Decoding Blood: An Open Search for New Ways to Treat Common Diseases
Decoding Blood - image
A blood sample can reveal a lot about an individual’s health. For instance, reduced insulin levels can indicate diabetes, while other protein levels can point to heart disease. At the Genomics Institute of the Novartis Research Foundation (GNF), we think blood has a bigger story to tell about the causes of diseases and how they might be treated. “The great thing about blood is that it’s a sample of all tissues,” says John Lamb, Director of Bioinformatics at GNF. “If there was one place you’d look for global regulation of disease in the body, blood is an obvious choice.”
The approach we’re taking is called integrative genomics. It involves analyzing the blood serum of thousands of patients using a protein panel that identifies thousands of different proteins. We are correlating the variations in serum protein levels and variations in genomic sequences with the signs and symptoms of disease. “Our goal is to find new drug targets in data-driven and open-ended ways,” says Lamb.

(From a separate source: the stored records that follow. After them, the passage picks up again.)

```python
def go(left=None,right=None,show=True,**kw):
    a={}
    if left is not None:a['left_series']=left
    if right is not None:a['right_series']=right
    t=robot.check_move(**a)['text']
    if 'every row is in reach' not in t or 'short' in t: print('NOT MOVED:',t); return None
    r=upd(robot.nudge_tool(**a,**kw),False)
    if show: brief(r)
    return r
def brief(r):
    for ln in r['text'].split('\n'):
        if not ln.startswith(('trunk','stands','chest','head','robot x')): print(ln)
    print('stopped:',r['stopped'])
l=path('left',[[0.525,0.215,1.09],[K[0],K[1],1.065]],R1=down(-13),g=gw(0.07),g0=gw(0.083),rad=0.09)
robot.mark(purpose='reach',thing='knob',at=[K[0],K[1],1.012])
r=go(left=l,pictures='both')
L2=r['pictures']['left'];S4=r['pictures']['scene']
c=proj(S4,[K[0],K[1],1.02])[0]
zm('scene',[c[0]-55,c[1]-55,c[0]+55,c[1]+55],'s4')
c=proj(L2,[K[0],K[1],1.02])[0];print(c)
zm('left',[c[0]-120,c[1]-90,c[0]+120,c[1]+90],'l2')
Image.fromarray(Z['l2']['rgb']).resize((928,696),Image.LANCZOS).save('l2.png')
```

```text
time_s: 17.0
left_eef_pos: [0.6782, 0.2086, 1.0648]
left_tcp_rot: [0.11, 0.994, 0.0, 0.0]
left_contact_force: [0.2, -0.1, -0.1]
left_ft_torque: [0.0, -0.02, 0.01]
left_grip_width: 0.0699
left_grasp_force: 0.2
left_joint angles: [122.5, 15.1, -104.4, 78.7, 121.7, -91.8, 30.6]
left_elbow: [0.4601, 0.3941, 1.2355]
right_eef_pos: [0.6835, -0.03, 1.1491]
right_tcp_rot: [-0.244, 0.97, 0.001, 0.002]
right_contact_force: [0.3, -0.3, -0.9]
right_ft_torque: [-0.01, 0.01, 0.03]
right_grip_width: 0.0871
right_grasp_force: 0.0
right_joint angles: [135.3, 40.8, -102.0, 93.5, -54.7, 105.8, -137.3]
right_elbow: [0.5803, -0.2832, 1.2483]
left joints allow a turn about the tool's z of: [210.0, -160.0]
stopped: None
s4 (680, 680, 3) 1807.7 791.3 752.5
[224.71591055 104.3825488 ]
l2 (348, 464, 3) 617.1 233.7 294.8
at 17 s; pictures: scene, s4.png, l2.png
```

Through this analysis we’re finding that patterns of protein levels in serum are directly related to disease states. Certain proteins can be found at atypically higher or lower levels in individuals with a disease compared to those levels in healthy individuals. “If a protein of interest also causes disease, we may be able to treat that disease by targeting the protein with drugs that lower or raise its levels,” says Will Barnes, a senior investigator on the project team.
Our goal is to find new drug targets in data-driven and open-ended ways.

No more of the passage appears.